关键词:乡村小说;乡村治理;情感连接;脱贫叙事
作者张凡,石河子大学文学艺术学院教授(石河子832003)。
一百多年来,中国社会的变化翻天覆地,乡村社会的面貌也随之发生持续转变。特别是进入新时代,农村生产生活、伦理观念、风俗习惯等的变化更为明显。因此,如何表现中国社会变革时期的乡村生活、如何处理文学与时代的关系已成为当前作家亟须思考的重要问题。新时代的乡村小说描写当下乡村生活和农民的精神面貌,既正视乡村治理中存在的困难与问题,又书写乡村内生式发展的纷繁景象,为农村题材创作提供了鲜活的文学经验。特别在近些年,反映新时代中国乡村新面貌的小说创作逐渐增多,如展现新农村建设、脱贫攻坚、乡村振兴进程的长篇小说《天大地大》《陈家湾》《战国红》《暖夏》《天露湾》《经山海》《海边春秋》等,从各个角度描写时下乡村生活变迁。这些作品
表现出当代作家关注与描写新时代乡村现状和发展态势的时代自觉与文化自信。作家们试图以更加积极的创作姿态走进新时代乡村生活,从乡村日常生活中呈现新的精神面貌、价值观念与生产生活方式,不断拓展和丰富中国文学的乡村经验和乡村书写。

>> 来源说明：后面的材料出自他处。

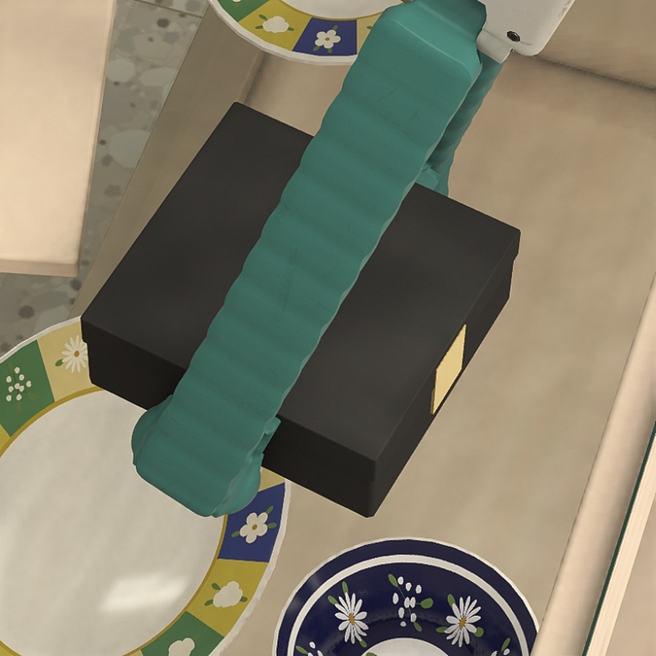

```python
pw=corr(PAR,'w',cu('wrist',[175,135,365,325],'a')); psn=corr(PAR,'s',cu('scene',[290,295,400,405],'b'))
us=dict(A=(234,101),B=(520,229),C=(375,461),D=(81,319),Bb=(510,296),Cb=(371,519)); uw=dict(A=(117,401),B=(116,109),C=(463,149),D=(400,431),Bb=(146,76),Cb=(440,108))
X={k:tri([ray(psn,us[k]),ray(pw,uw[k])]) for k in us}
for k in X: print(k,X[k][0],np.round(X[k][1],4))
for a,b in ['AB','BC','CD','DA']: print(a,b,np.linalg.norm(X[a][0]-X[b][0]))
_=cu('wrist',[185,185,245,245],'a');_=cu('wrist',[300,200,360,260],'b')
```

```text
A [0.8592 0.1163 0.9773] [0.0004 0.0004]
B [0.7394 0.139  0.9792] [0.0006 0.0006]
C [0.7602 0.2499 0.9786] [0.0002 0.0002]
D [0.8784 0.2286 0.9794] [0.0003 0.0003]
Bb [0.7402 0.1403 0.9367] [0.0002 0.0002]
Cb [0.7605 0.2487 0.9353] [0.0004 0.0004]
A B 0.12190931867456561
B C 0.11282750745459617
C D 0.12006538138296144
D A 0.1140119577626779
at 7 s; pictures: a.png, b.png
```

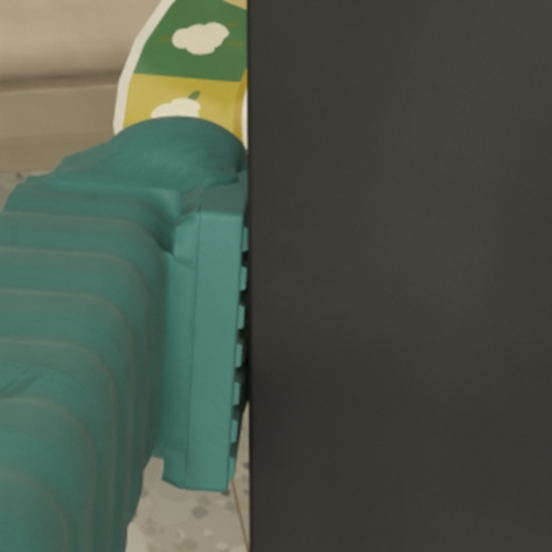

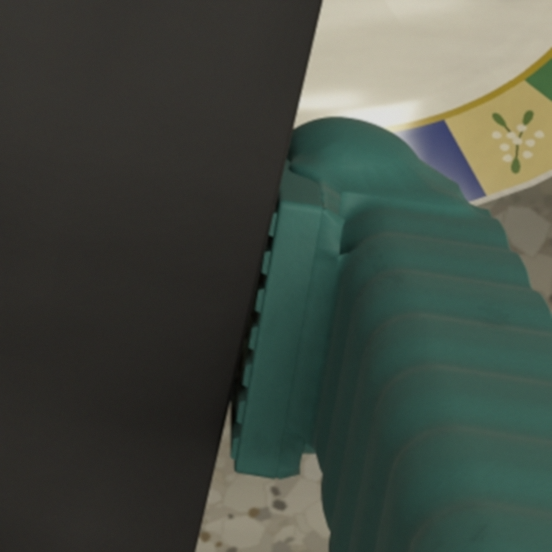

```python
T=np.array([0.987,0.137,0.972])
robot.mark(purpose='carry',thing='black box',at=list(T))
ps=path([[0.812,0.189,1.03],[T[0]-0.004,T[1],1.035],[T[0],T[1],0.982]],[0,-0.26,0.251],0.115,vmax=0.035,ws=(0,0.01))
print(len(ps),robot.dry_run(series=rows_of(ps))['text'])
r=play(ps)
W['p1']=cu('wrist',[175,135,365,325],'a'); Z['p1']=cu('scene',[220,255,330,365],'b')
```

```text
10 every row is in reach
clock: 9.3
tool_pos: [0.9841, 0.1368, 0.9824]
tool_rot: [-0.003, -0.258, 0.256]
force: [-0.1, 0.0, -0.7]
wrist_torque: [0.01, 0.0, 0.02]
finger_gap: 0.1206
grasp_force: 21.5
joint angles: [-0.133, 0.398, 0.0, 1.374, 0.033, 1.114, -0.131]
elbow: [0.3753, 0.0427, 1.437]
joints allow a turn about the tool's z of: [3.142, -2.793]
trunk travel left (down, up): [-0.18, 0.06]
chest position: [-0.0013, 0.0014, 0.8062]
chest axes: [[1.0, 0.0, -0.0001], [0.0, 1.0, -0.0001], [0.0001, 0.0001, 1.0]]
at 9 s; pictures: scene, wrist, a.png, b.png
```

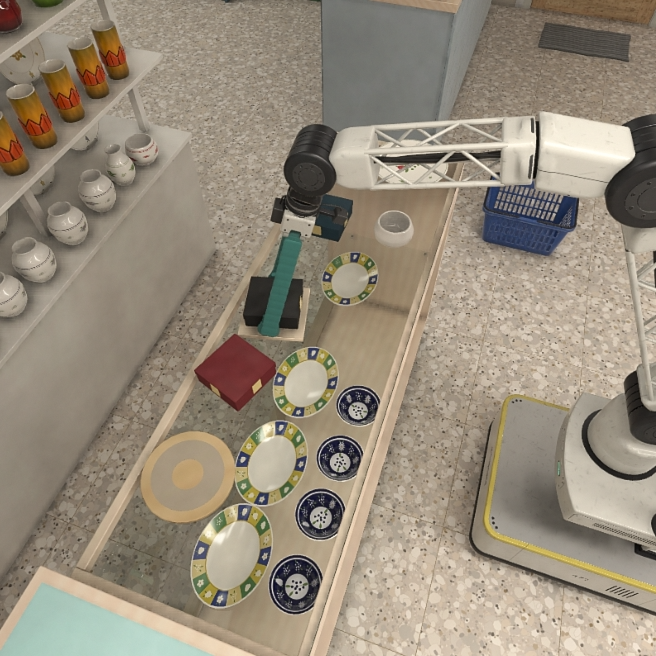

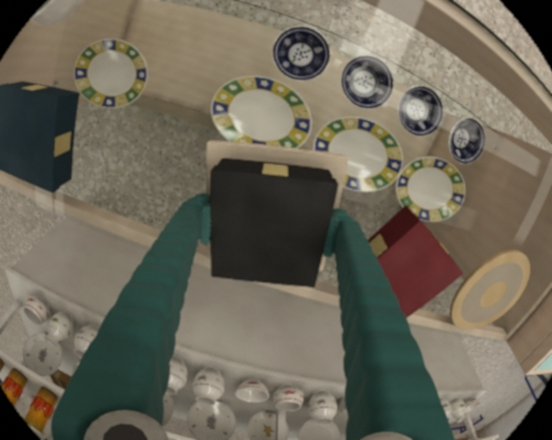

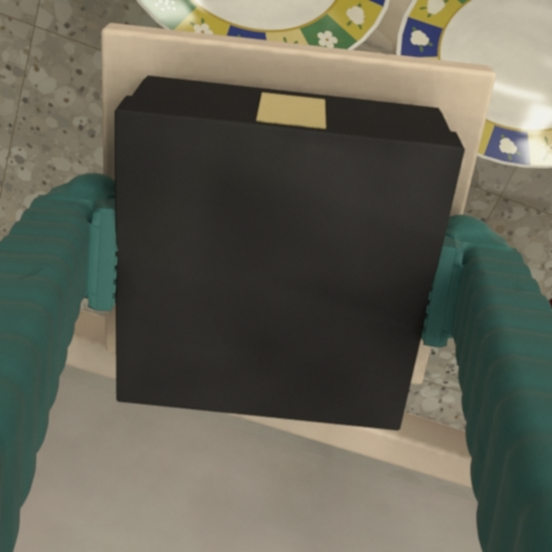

新时代的乡村文学创作,不再陷入表现颓败落寞乡村的窠臼,而是着力塑造一个个摆脱贫困、随时代不断发展的现代村庄,描写一大批立足乡村、扎根生活的农村新人形象,以及在现实中寻找机遇、不断开拓未来的基层干部群体。这些作品与时代共振共情,融入了作家对国家发展、乡村巨变的真切感受和认知。作家采用个体叙事与宏大叙事相结合的方式,展示新时代中国乡村个体生命轨迹与乡村振兴的密切关联,其中呈现出的乡村面貌、新人形象,对于我们深入理解乡村发展具有重要的时代意义和精神价值。
一、乡村新变:文学书写的现实基点
对于中国的现代化发展来说,农业、农村、农民问题仍然是关系国计民生的重大问题。在加快农业农村现代化的进程中,原来的生产生活方式和生存空间逐渐改变,由此引起乡村精神样貌和生活形态也随之发生变化。寻找并记述乡村的发展和活力成为新时代乡村小说的主要叙事内容。改革开放以来,乡村发展过程中自然会出现一些问题,之前的不少文学作品也反映了这些内容。但正如有的学者所说,“乡村并非只有痛心疾首的困境与问题,中国乡村在发展与转型亦不容否定”,“当下中国的乡村现实,是复杂而充满张力的”,我们的文学创作需要表现出乡村现实的复杂性、多样性和整体性,重视乡村转型发展过程中所带来的新面貌新精神新气象和乡村生活所蕴含的蓬勃生机和美好前景。当下的中国乡村文学书写,需要直面乡村空心化老龄化等问题,也要认识到乡村振兴与转型发展中存在的生机、动能和活力,为乡村题材创作提供更为鲜活立体的时代景象与未来面向。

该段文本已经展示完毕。